Tuesday, June 14, 2016

An Energy Lion Stirs In Africa

By David Heberling, Policy Intern

In my last post, I focused on the challenges and progress that renewable energy faces across the globe. This week, I am narrowing my focus to Africa, a region that presents possibilities and challenges in equal measure.

In the past, parts of sub-Saharan Africa were unfortunately notorious for political, social, and economic upheaval and instability. However, renewable energy provides a promising way that these countries can “leapfrog” over the need for long, expensive transmission lines from coal and fossil fuel plants, to distributed renewable sources. A similar “leapfrog” effect has occurred with respect to cell phones.

As cellular technology has increased, cheap mobile phones and wireless internet access have proliferated. Many regions of Africa that have historically lacked constant, reliable access to telephone communications, let alone access to the internet, have increasingly come “online.” This increased access is true even in the more isolated rural sections of the continent. Much of this rise in access is due to advances in technology driving down the prices of the devices themselves, and enabling connectivity with relatively little infrastructure. Instead of laying miles of physical landlines, telecommunications companies need only maintain cell towers.

Source: 2015 Africa Progress Report
The mobile phone revolution has dramatically changed the lives of many sub-Saharan countries and has enabled their populations to wholly “leapfrog” an outdated form of technology. This is where the main hope lies for Africa’s adoption of renewable energy. As clean energy entrepreneur Jigar Shah stated, “[e]nergy is starting to look a lot like mobile phones.” This means that the future of energy generation for developing regions, like sub-Saharan Africa, could start to resemble the same “leapfrog” over long, expensive transmission lines from coal and fossil fuel plants, to distributed renewable sources.

The initial reality facing the sub-Saharan region is one of extreme energy poverty. In 2013, Africa’s average electricity consumption was 600 kWh per capita. By contrast, the average consumption of electricity worldwide was 3,064 kWh per capita, while the U.S. averaged a staggering 12,985 kWh per capita. For those Africans who actually have access to the grid, their connection is woefully unreliable and expensive. Those not connected to the grid may spend up to 16% of their income and $10 per kWh using generators. This is nearly 100 times more expensive than the electricity in countries with advanced electricity systems.  Rural populations make up 84% of those without access to electricity and represent both the extreme challenge of conventional transmission strategies in Africa, as well as the hope represented by distributed generation adoption.
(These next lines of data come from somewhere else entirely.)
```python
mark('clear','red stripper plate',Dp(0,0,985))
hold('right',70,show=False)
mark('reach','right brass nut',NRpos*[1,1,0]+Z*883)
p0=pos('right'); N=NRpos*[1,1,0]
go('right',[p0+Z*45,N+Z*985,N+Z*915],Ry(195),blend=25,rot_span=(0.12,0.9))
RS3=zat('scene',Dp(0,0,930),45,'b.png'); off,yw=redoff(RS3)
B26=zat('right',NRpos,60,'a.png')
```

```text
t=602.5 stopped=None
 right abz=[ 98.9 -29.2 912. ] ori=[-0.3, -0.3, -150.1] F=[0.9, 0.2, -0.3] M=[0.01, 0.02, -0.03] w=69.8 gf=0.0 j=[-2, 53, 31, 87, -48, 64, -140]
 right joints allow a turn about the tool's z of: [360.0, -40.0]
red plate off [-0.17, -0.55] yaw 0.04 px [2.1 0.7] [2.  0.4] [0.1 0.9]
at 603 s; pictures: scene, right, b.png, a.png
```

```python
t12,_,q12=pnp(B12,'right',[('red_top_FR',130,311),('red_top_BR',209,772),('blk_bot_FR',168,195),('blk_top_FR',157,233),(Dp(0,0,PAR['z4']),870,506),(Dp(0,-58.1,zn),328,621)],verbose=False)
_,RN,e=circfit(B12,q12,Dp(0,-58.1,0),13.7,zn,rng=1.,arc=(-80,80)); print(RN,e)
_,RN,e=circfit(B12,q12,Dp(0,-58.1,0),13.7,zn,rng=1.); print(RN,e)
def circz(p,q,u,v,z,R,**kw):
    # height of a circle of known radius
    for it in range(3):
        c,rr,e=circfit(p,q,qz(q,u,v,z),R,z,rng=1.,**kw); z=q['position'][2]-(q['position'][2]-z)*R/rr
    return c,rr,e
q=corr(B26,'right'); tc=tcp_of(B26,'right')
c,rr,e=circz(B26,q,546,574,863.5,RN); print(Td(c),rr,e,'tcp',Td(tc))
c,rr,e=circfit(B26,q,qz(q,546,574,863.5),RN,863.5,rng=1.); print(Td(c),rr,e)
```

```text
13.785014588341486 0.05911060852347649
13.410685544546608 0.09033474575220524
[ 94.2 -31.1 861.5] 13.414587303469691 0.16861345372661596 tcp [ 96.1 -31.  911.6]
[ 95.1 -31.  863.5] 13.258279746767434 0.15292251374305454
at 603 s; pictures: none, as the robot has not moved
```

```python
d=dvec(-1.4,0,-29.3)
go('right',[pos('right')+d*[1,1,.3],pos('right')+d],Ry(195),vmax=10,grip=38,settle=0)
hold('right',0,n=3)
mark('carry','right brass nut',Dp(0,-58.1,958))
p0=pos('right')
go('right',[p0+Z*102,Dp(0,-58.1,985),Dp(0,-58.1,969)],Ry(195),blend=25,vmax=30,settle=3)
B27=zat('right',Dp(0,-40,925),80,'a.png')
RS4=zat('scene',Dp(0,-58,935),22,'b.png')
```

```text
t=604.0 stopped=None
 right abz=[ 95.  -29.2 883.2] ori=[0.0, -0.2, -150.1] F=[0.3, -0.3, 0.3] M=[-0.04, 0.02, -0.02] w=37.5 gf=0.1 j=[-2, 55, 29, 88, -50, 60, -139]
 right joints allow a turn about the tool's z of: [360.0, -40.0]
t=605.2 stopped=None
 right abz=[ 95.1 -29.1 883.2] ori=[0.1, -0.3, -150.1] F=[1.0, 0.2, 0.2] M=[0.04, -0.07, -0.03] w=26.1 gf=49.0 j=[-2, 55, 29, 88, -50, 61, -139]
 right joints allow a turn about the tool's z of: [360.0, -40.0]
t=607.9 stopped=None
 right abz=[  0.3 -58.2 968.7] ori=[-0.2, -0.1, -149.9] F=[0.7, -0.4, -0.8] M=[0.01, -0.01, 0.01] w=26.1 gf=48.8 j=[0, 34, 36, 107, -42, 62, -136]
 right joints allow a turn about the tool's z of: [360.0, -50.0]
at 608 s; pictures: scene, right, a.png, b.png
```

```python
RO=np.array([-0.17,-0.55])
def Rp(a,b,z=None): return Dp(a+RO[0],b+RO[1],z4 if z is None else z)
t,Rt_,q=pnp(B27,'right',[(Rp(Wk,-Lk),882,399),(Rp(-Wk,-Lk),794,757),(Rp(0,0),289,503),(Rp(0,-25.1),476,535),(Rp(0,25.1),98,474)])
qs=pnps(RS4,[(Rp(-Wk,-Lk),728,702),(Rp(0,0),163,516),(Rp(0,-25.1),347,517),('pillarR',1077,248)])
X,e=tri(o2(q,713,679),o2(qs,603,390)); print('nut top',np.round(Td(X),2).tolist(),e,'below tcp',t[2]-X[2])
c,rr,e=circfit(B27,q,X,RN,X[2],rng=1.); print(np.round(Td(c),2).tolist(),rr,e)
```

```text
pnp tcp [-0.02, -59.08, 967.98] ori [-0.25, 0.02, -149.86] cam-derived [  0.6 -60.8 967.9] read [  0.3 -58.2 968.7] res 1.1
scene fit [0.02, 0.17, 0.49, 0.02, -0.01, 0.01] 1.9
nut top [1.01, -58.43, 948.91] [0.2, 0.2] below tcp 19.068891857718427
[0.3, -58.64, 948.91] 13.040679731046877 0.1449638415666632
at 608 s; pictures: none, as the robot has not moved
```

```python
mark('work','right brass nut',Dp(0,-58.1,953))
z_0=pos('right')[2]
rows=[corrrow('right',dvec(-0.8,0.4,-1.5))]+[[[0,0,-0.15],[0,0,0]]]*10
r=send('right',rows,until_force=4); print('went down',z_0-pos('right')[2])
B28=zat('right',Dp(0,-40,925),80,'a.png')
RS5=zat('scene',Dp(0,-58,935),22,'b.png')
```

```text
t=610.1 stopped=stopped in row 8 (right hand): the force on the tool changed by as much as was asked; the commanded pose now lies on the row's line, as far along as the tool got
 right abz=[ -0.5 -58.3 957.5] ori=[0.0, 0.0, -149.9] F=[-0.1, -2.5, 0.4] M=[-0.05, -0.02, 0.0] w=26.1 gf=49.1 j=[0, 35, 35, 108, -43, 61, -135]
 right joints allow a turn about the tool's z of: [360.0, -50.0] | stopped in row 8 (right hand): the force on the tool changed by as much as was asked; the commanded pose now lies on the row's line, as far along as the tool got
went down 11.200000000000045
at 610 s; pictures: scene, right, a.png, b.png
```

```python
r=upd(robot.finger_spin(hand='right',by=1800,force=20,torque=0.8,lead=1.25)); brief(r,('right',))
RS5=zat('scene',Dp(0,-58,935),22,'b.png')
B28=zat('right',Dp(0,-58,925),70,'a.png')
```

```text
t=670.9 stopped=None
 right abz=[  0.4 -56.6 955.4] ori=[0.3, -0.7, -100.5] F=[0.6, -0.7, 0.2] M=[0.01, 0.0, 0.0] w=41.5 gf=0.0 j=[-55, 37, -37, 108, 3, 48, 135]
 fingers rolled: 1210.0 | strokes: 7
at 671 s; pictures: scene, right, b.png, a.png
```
Committing to the adoption of renewables would benefit sub-Saharan countries. Overall, a mass adoption of renewable energy could reduce healthcare costs, increase job growth, and could lead to much needed political stability. This opportunity has not gone unrecognized. African leaders, spurred on by the progress and commitment of the Paris Agreement, have formed the African Renewable Energy Initiative (AREI). AREI aims to hit ambitious renewable goals by 2030. For example, South Africa aims to provide 56% of energy production via utility-scale solar, Kenya 28%, and Mozambique 34%. Stanford University’s Solution’s Project claims that by 2050 South Africa, and 139 other countries world-wide, could have 100% renewable generation.

These ambitious plans will require both financial investment and creative deployment strategies with a mixture of centralized and distributed generation. Already, international partnerships are reaching out to make this cooperation a reality. United States Agency for International Development (USAID), Dutch bank FMO, and Power Africa have committed $5 million to begin the development of mid-sized renewable projects through Climate Investor One (CIO). By investing in projects ranging from 25 MW to 75 MW, CIO aims to achieve a total of 30,000 MW of generation and connect 60 million houses and business by 2030.

While those projects aim at expanding current grid penetration, the nature of renewable technology has allowed distributive generation to advance more cost-effectively where grid access is problematic. Building upon the experiences and expertise of domestic solar success stories, Off-Grid Electric has raised $25 million from investors to continue to develop their micro-solar leasing program in Africa. Off-Grid provides consumers with cheaper, reliable electricity without the expense of connecting to the larger grid infrastructure. Additionally, Off-Grid has proven to be particularly innovative by incorporating a mobile payment platform to double-down on the leapfrog effect and enable remote customers to pay for their electricity from their phones.

Continued investment and development of renewable energy sources in Africa could change the lives of millions of Africans living in poverty. When millions who currently go without electricity are able to receive a greater share in the electrical wealth  the rest of the world  experiences, the possibilities for exponential growth and development are likely to be life-changing.